My mother used to say that when it rains, it pours. Happily, we just had 24 hours of decent rainfall- the first significant rain in a very long time. As a result, our Medio fire is now 95% contained. That feels like a miracle. The sun just came out! The sun. And the air is fresh and clean.

Flourishing in times of madness doesn’t mean being a Pollyanna. It means looking for signs of goodness when and where you can, cutting yourself a little slack when you’re too exhausted to be your best self, and taking refuge in loving relationship- with people, pets, or nature. As the old teaching story goes, “What do the monks up in the monastery do all day?…Fall and get up again. Fall and get up again. Fall and get up again.”

I am so grateful to have you, my community, many of whom are old friends and students, to help me get up again. You truly light up my life. Here are a few things that have helped me get through this difficult time. I hope they will be helpful to you and yours as well:

1. Gratitude for things taken for granted. Fresh air. Water. Green plants. Flowers. Nature’s largesse. I am beyond grateful to still have a home. What are you grateful for?

2. The shelter of others. When I can’t hold it together, family and friends lend me their courage and love until I find myself again. I do the same for them. We need each other to get through hard times.

3. Allowing emotions to be what they are, knowing they will eventually blow over. All things arise and pass away again. Nothing is forever.

4. Resting and taking refuge in moments of calm, beauty, and support. By noticing and savoring even the smallest moments of goodness, we continue to build neural circuits of positivity.
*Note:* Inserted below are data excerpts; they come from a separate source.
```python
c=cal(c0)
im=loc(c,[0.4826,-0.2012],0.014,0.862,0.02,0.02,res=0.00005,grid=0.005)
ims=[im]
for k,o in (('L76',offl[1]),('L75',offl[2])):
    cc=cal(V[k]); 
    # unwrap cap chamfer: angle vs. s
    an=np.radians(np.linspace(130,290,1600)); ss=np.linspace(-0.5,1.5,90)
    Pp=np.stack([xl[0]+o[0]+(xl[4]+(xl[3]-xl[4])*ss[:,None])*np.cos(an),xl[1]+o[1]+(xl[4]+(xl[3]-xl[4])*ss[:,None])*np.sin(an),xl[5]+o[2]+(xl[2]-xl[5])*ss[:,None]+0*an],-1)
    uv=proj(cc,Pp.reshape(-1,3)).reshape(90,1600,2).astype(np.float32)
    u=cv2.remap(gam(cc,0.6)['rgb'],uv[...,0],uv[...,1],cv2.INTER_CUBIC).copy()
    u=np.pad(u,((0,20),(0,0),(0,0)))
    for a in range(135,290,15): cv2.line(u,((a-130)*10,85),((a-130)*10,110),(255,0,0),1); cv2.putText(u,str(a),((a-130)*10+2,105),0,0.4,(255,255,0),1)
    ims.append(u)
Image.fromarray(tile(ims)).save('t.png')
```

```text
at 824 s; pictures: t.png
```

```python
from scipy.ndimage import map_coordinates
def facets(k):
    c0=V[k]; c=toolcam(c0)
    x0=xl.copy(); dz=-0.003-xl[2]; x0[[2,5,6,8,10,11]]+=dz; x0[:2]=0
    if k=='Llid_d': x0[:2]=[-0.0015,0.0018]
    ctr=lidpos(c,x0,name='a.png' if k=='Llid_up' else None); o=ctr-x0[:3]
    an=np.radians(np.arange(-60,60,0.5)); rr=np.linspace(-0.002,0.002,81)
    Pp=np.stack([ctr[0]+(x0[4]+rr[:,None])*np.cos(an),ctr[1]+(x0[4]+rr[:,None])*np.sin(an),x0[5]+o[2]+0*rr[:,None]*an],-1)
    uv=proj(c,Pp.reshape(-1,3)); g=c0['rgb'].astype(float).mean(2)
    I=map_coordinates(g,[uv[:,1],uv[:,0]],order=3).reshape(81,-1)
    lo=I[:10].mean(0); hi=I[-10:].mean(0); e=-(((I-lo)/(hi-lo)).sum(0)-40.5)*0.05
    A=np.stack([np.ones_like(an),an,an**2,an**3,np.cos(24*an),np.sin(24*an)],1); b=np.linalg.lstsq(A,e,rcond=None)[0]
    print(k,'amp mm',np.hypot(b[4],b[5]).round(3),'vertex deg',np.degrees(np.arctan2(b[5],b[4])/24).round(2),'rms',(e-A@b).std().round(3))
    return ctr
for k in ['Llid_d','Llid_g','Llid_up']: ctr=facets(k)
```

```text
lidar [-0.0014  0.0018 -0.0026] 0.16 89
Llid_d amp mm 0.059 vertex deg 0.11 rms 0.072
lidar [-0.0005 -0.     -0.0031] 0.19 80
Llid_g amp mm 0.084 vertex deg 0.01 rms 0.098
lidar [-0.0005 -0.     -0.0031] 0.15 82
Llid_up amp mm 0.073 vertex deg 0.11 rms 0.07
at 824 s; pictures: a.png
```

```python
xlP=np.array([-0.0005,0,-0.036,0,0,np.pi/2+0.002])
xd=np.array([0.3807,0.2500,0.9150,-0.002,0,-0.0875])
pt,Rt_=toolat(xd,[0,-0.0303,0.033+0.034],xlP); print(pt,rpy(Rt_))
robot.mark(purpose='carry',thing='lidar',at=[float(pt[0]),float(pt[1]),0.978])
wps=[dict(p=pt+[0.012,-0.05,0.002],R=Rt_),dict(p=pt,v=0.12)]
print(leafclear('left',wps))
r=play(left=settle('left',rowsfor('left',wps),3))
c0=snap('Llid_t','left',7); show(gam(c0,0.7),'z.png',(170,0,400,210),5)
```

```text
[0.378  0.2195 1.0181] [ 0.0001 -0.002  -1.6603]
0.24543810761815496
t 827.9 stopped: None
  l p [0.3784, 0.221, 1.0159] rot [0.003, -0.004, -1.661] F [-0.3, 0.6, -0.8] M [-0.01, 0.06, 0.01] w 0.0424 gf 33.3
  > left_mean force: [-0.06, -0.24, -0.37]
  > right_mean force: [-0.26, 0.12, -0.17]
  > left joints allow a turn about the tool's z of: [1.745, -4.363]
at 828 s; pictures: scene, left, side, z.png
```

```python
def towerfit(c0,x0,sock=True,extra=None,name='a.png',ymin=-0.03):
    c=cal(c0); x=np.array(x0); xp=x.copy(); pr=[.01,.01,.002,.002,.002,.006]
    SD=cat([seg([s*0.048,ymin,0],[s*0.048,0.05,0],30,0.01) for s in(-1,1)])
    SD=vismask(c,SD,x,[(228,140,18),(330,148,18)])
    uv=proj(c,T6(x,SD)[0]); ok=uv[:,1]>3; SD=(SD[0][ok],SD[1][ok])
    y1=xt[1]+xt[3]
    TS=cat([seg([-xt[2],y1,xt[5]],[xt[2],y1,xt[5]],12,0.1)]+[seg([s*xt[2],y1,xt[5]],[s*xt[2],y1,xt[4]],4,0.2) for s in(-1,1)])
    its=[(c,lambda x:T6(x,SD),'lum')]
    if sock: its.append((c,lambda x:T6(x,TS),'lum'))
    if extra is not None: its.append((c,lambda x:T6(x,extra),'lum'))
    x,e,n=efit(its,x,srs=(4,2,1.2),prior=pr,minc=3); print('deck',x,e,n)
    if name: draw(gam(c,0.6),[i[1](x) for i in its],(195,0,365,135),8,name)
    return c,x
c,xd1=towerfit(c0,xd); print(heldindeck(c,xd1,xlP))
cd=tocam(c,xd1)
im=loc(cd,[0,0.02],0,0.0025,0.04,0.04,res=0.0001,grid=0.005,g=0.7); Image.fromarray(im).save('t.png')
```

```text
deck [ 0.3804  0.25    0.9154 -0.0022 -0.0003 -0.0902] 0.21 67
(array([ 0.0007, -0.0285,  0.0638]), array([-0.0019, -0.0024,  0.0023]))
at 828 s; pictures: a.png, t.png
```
5. Music helps when I’m too tired to exercise, meditate, cook, practice lovingkindness, or take care of myself in other active ways. Music allows us to let go and receive. Thanks to dear friend Karen Drucker (https://www.karendrucker.com), whose music is an oasis of hope, love and humanity.

6. A sense of humor. When that fails, I’ll sign up for a funny bone replacement. One day, while obsessing about what shoe would drop next, the image of a fashionably dressed centipede leaving a long trail of tiny slippers came to mind. That image saved the day!

7. A little self-compassion goes a long way. We are all doing the best we can. Refuse to denigrate yourself for being vulnerable.

8. It helps to help others. I’ve been contributing to relief agencies, food banks, and political campaigns. I wish there was more time to volunteer. There isn’t right now, and that’s okay, too.

9. Continue to do what you love- right now that’s teaching online for me. Authentic connection, soul-to-soul, helps us thrive, create, and come out of hard times stronger than before. I never thought Zoom could provide that kind of intimate connection, but it does. (BTW, to read about my programs go to https://joanborysenko.com )

10. Keep the faith. We are on an archetypal Hero’s Journey together: the old order has crumbled; we are in liminal time – the time between no longer and not yet; in the last act of this cosmic drama we will emerge into a more beautiful world of social justice, kindness, and a world that works for all.

Hold that thought! Together we can do it!